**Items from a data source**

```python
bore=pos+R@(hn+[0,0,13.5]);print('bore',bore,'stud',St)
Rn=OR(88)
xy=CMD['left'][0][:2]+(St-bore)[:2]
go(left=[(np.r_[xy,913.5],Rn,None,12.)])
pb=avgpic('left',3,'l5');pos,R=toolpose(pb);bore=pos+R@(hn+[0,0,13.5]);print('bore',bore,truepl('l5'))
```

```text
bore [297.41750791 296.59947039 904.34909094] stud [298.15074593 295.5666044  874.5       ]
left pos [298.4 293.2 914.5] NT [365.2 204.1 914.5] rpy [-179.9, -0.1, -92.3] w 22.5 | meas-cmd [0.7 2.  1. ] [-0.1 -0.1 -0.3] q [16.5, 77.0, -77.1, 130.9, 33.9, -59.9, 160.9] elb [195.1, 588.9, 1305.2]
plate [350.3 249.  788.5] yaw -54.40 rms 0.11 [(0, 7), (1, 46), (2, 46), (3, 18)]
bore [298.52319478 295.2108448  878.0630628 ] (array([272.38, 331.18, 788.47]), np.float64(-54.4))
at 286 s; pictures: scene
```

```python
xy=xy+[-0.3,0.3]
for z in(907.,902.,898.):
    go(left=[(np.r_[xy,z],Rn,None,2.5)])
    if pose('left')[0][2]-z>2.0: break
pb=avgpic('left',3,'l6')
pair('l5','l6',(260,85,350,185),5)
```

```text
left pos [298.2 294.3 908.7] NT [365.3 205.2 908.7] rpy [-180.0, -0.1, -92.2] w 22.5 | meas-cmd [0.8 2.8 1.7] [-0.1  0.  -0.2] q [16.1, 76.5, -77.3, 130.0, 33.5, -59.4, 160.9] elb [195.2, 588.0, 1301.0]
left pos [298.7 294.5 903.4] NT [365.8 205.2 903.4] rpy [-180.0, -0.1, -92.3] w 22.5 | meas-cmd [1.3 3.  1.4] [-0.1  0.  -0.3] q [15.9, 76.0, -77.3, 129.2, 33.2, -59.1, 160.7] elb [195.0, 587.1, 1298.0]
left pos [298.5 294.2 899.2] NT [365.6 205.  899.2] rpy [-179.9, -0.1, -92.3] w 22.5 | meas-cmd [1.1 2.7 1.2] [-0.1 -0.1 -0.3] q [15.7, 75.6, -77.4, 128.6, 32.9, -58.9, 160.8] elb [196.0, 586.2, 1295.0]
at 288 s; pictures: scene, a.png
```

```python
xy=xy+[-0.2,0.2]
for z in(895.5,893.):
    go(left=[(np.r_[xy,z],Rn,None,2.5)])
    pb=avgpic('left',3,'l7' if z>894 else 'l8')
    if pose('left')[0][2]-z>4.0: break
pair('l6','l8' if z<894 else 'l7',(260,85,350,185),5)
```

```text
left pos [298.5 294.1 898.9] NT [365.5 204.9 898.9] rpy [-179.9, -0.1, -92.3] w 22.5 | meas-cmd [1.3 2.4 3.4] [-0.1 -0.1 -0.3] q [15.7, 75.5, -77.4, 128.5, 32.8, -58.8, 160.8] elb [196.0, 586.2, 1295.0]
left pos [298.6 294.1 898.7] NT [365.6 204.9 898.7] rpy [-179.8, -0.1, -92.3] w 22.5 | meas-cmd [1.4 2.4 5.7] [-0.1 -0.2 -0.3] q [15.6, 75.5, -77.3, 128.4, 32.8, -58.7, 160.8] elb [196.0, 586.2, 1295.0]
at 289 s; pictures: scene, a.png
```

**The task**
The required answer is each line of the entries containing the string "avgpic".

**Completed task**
pb=avgpic('left',3,'l5');pos,R=toolpose(pb);bore=pos+R@(hn+[0,0,13.5]);print('bore',bore,truepl('l5'))
pb=avgpic('left',3,'l6')
    pb=avgpic('left',3,'l7' if z>894 else 'l8')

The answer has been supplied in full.